Penso un gran bene, perché si dà vita a nuove generazioni. Forse l’unica cosa che non condivido è il fatto che i giudici di questi talent fanno il bello ed il cattivo tempo. Sono legato alla vecchia scuola, alle vecchie case discografiche in cui c’era qualcuno super partes, che – dopo aver analizzato il prodotto in tutte le sue sfaccettature – decideva se sposare o meno un progetto ed un cantante. Ed una volta deciso ciò, investiva su di te per diversi anni. Oggi, invece, non è più così. In pochi minuti ti viene concessa l’illusione di poter fare qualcosa di importante, e poi in realtà non riesci in ciò che sogni.

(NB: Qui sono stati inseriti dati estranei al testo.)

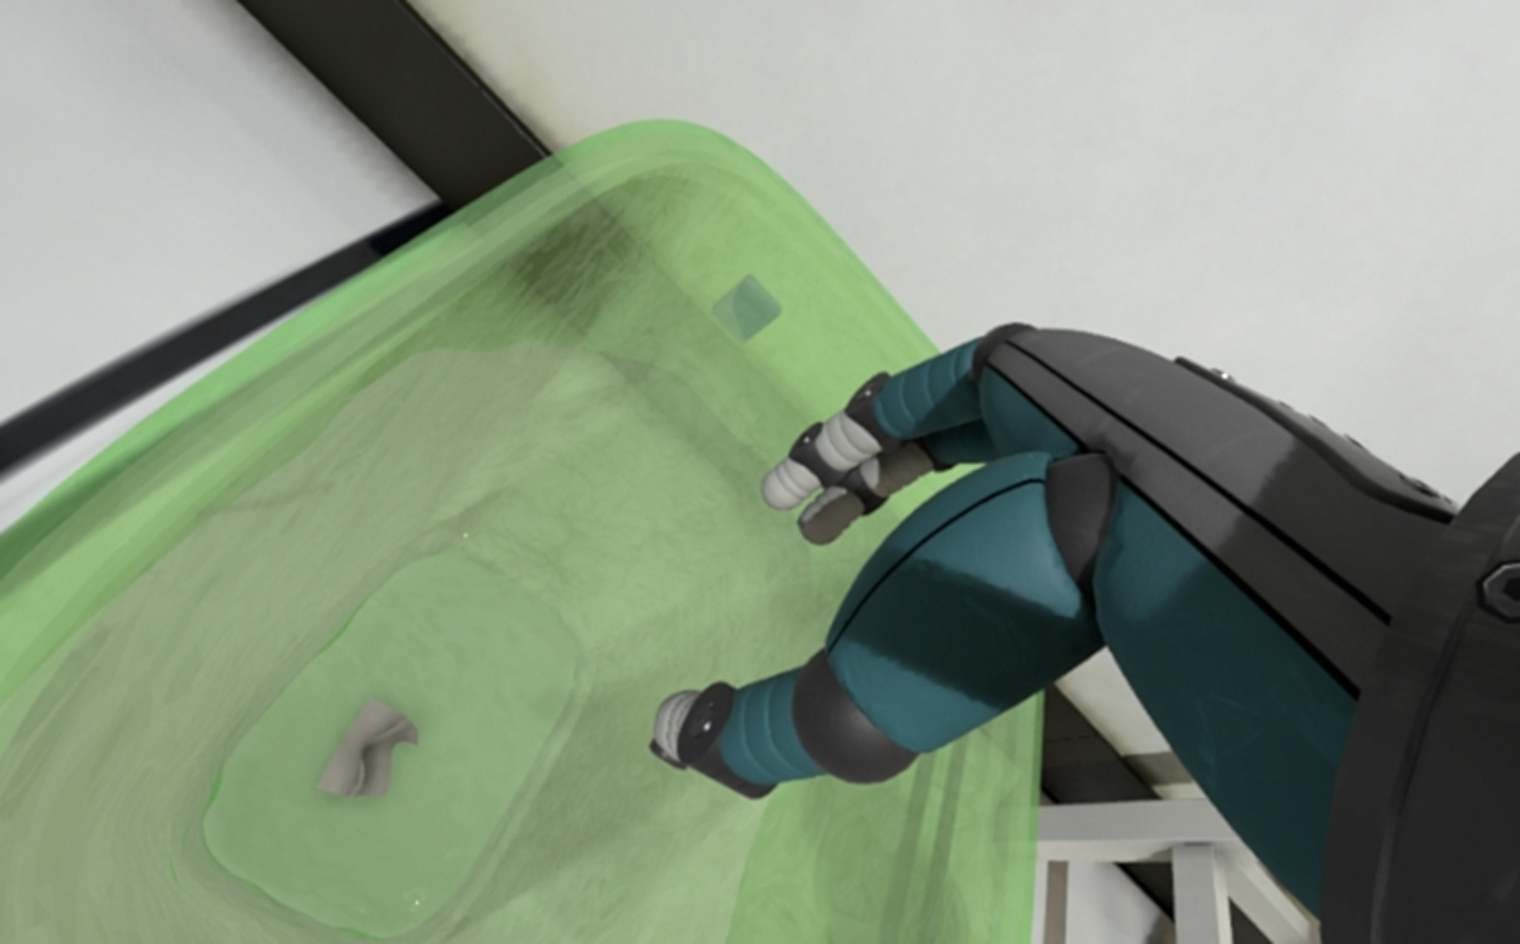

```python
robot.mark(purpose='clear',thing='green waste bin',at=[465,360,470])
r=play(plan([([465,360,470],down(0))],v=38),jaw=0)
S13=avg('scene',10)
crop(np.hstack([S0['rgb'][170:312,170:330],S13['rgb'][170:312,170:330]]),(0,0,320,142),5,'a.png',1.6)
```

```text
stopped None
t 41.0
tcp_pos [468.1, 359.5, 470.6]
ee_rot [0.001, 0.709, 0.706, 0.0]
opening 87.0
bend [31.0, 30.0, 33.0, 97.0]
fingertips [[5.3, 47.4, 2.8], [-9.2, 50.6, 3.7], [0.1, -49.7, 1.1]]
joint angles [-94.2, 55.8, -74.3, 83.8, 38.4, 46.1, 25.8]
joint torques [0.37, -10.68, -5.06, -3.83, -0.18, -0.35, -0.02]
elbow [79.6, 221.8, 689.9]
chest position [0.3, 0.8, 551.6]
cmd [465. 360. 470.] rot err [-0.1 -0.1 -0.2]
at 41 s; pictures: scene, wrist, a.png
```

Mi auguro davvero che tornino le case discografiche.
Infine, che ne pensi dei nuovi generi musicali e delle nuove sonorità?
Sono una persona che riesce ad uscire fuori dal proprio lavoro. Ascolto tutto e faccio una valutazione di ciò che faccio e che ascolto. Tra i tanti generi, devo dire che non amo il Rap. È un genere nel quale mi riconosco poco. Anche se, quando lo stesso Rap è accompagnato da una melodia, mi risulta molto più piacevole e orecchiabile.